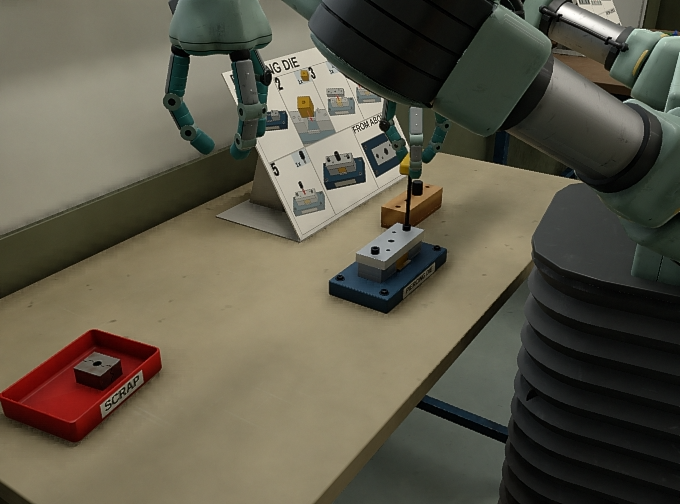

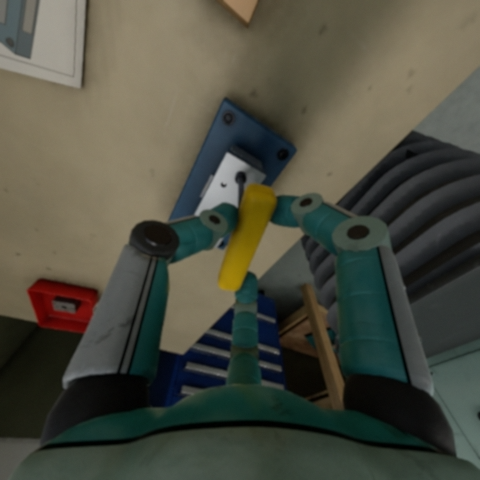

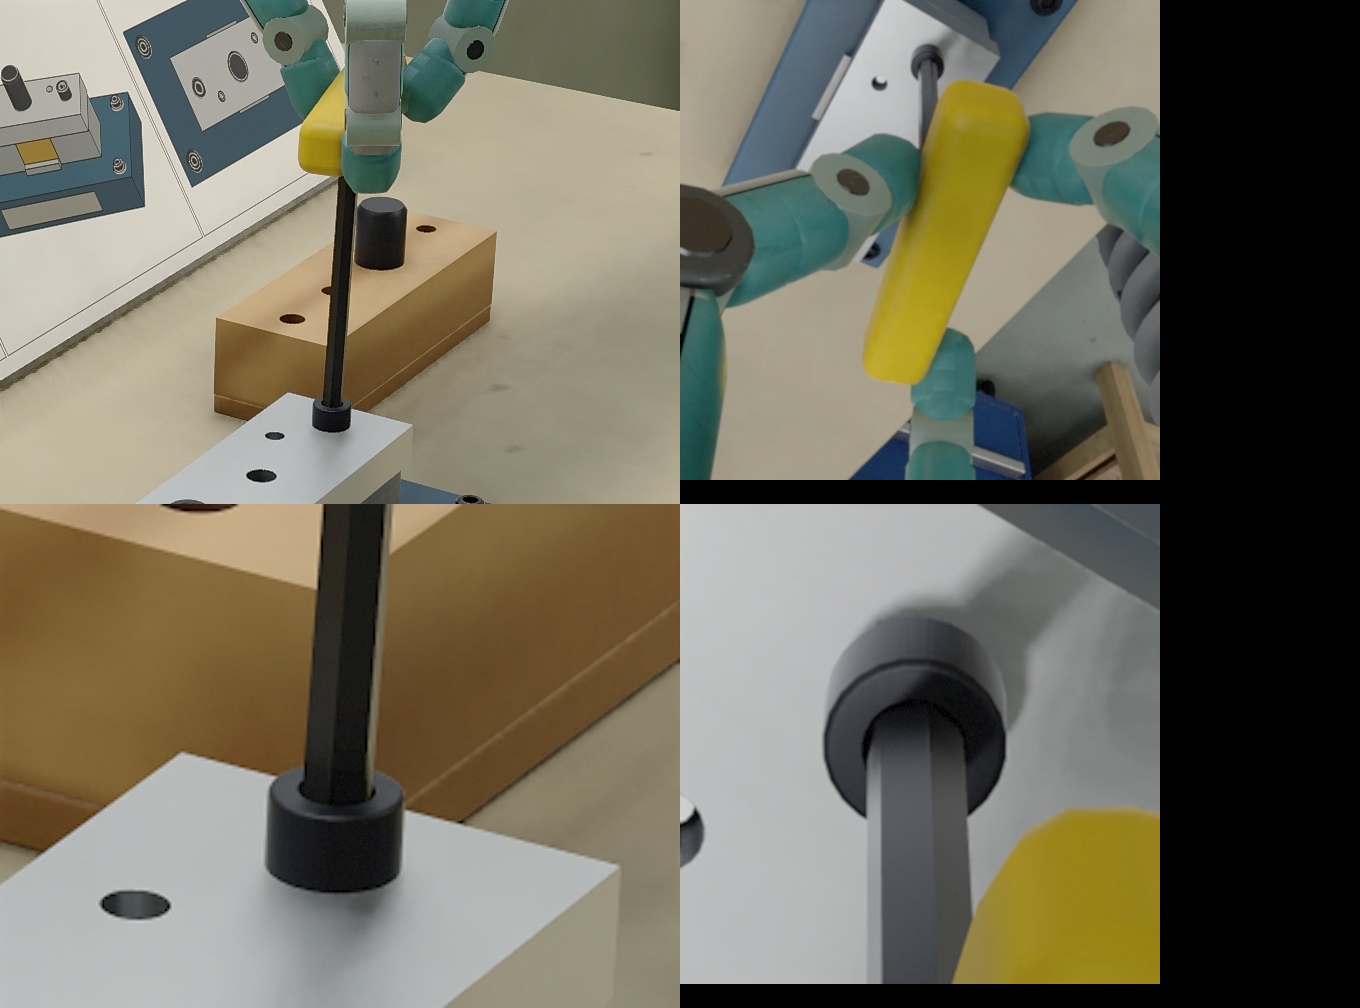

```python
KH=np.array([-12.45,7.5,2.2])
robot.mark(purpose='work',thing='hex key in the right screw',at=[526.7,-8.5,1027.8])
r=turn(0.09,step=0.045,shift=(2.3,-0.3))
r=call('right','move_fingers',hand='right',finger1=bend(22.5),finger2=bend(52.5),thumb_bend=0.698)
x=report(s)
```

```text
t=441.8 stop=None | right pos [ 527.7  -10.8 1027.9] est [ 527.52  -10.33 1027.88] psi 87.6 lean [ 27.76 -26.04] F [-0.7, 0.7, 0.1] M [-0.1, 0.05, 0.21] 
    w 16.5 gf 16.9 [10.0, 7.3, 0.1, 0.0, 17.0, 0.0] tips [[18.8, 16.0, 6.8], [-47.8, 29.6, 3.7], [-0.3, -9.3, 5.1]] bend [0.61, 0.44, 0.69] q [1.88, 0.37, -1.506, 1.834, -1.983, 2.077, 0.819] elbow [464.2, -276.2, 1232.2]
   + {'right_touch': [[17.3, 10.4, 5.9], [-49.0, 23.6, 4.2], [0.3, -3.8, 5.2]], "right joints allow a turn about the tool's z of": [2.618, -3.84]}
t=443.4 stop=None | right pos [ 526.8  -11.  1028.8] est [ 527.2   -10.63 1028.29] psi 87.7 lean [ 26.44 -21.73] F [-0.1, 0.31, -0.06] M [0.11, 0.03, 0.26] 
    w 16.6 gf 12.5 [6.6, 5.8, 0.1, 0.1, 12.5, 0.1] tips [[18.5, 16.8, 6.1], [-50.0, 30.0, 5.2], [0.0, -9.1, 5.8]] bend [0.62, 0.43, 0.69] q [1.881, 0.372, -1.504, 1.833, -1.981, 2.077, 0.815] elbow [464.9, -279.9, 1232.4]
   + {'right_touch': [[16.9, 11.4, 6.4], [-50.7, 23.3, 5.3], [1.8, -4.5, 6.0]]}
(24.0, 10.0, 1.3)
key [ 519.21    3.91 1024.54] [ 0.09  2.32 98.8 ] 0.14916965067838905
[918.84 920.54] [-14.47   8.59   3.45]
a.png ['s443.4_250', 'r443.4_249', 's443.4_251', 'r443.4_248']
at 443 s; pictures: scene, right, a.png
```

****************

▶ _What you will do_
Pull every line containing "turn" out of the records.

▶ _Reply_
r=turn(0.09,step=0.045,shift=(2.3,-0.3))
   + {'right_touch': [[17.3, 10.4, 5.9], [-49.0, 23.6, 4.2], [0.3, -3.8, 5.2]], "right joints allow a turn about the tool's z of": [2.618, -3.84]}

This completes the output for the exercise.